BAL fluid samples provide a good yield for the detection of fungal DNA and are the standard for PCP diagnosis, as P. jirovecii resides mainly in the alveolar space [1]. A gradient of fungal burden is expected between the highest load in BAL fluid samples and the lowest load in upper respiratory tract (URT) samples [3]. Indeed, a few studies have observed higher fungal detection rates in BAL fluids than in URT samples [222324]. However, information regarding the yield obtained from different LRT sample types is limited, particularly in non-HIV immunocompromised patients [2526]. Alanio et al. [26] reported that fungal burdens did not significantly differ between BAL fluids and induced sputum; however, we demonstrated low detection rates from sputum/ETA samples compared with BAL samples. As we used expectorated sputa from non-HIV patients, this difference may be explained by a low DNA burden in sputum/ETA samples. A false-negative result in a sputum/ETA sample can cause PCP diagnosis to be missed, especially in non-HIV immunocompromised patients.
Unlike the RealStar assay, in which no invalid results were observed, the AmpliSens assay gave 14 invalid results. This may be due to differences in the internal controls used in each assay.
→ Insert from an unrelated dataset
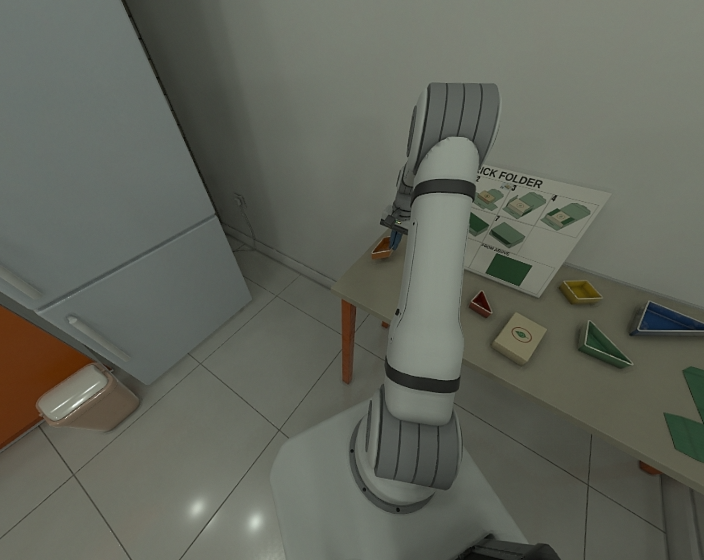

The RealStar assay uses an artificial heterologous extrinsic control, whereas the AmpliSens assay uses the human β-globin gene as a heterologous intrinsic control to monitor PCR inhibition. As heterologous intrinsic controls monitor the presence of cells and human DNA in a sample, it is possible to assess sample quality as well as nucleic acid extraction and the amplification process [27]. Therefore, these invalid results suggest that the respiratory samples were of inadequate quality.
The present study had some limitations. First, as the samples were obtained from consecutive patients, the number of clinical PCP patients included was low. Second, we could not compare the performance of the two assays with IF or β-D-glucan assays.
In conclusion, the RealStar and AmpliSens assays showed equivalent diagnostic performance. They had high agreement with each other and enabled detection of a low P. jirovecii burden in BAL fluid samples. Thus, both assays may be useful as routine methods for detecting P. jirovecii DNA in a clinical laboratory setting. Nevertheless, low-level PCR positive results should be interpreted while considering clinical context and type or quality of the sample.